Quite so. And this is the reason why the Cross and its triumphant issue are the substance of the model creed given us by the great Apostle with remarkable formality, "I make known unto you, brethren, the gospel which I preached unto you, which also ye received, wherein also ye stand, by which also ye are saved." Well, what is it? Not a system of ethics; but the impelling force by which ethics may overcome sloth and self-indulgence and contempt of other men: "that Christ died for our sins, and that He was buried, and that He hath been raised" (1 Cor. xv. 1-3).

(We note in passing that St. Paul did not expect men to be saved by regarding the death of Jesus as "impossible.")

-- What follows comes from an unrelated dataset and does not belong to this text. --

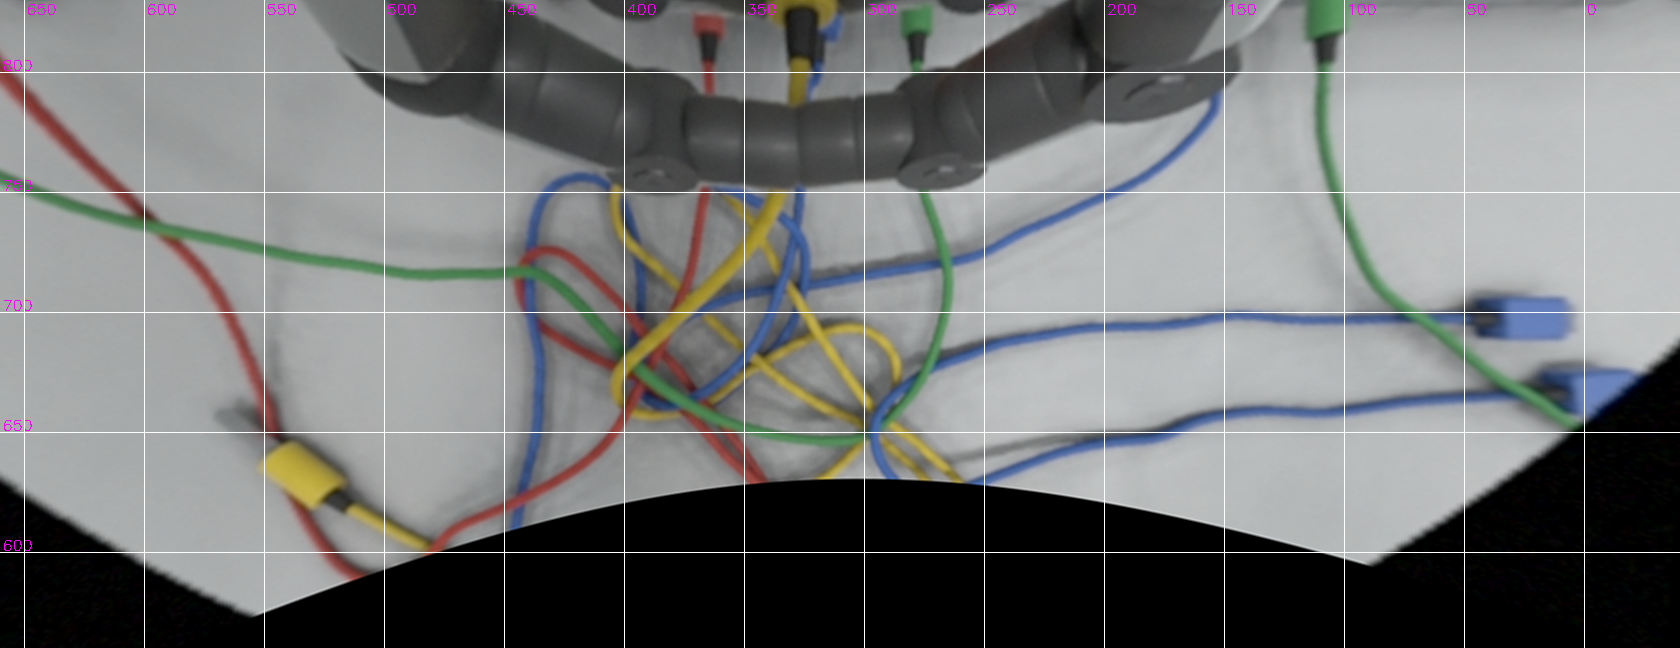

To make good the supreme claim of this so-called creed (which is yet a sermon), it is urged that "the teaching of Jesus must have a solitary value and authority" (p. 26). "Ought we to read St. Paul in the light of Jesus, or Jesus in the light of St. Paul? It is difficult to see how any one can hesitate in his reply, who believes either in the divinity of Jesus' person or in the divinity of His teaching" (p. 39).

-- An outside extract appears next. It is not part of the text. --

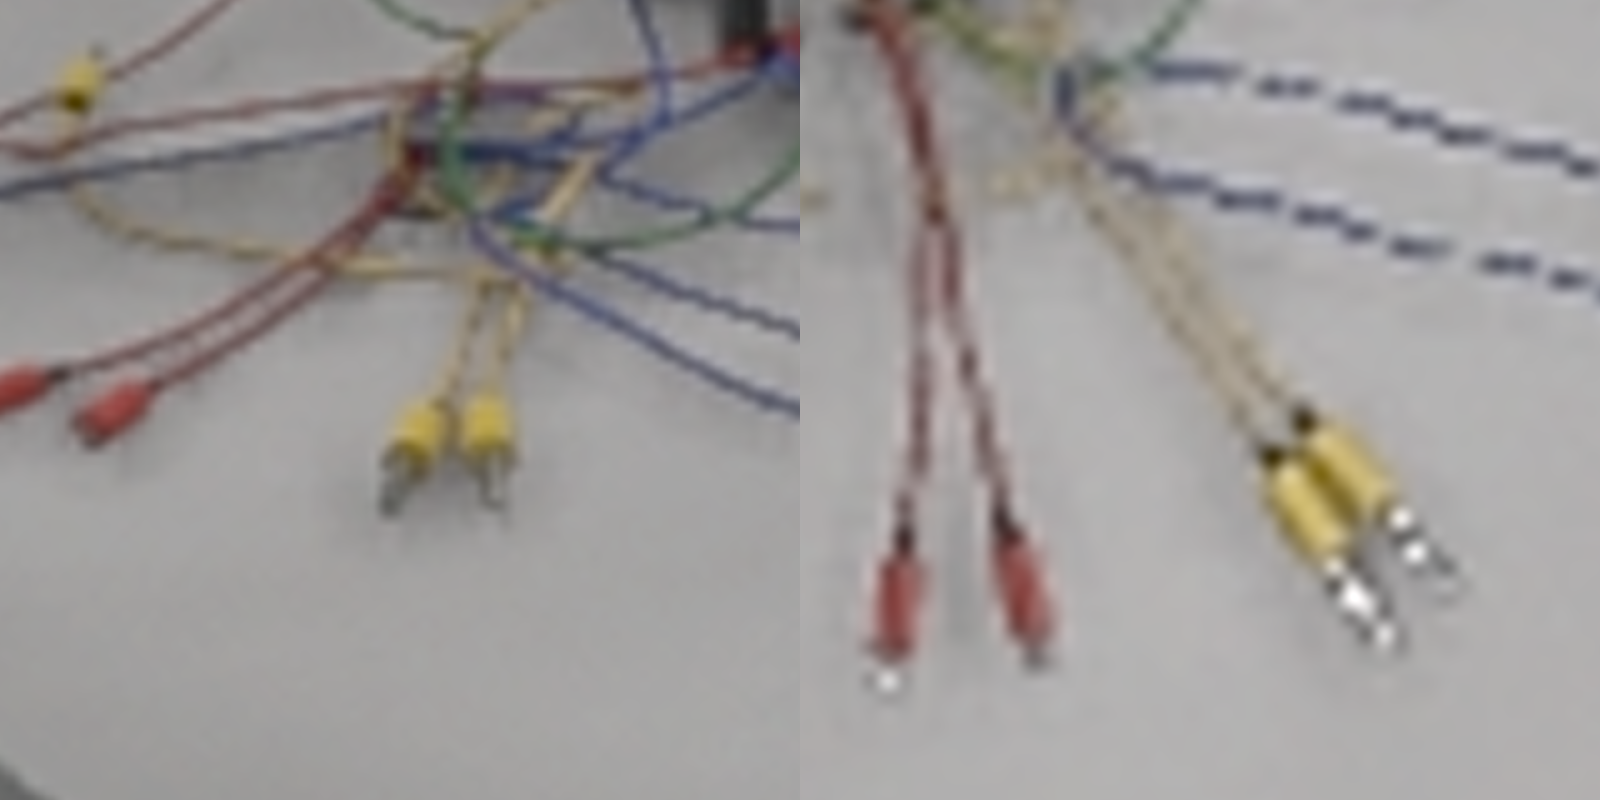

These are brave words, but yet we venture to hesitate in our reply; or rather we reply, without hesitation, in the contrary direction from Dr. Watson. Jesus ought not to be the commentator on St. Paul, but St. Paul on Jesus: it is a high testimony to His supreme rank that inspired commentators, both before His incarnation and after His ascension, "spake of Him," and in the light of these we are surely meant to read Him.

Now it is a safe assertion that they all insist twenty times upon His suffering and ascension for once that they allude to His preaching.

Nay, Dr. Watson is himself our best evidence that it is no disrespect to Jesus to read Him in the light of the common instinct of all Christendom, which is not thinking of the Mount of the Sermon when it sings of the "green hill far away." "Whatever is said by St. Paul or St. John, by Augustine or Clement, so far as it conforms to type, may be assigned to Jesus, so that while He said little, if one goes by volume of speech, and wrote nothing, He has been speaking in every after age where any disciple has thought according to His mind. So it was right to say that Jesus gave the Evangel with His own lips,-right also to say that the Evangel has been continued by Him through other lips. unto this present" (pp. 29, 30). Right also, we must urge, to find no disrespect to Jesus in valuing those truths which they "could not bear" while He was with them, but which He taught when the Spirit led them into all truth. Was St. Paul disrespectful to Jesus when he was "ever the reverent student and faithful expositor of the mind of Jesus declared to him by heaven and by the inner light"? (pp. 38, 39). How then can our employment of his revelation be a slight put upon his Master?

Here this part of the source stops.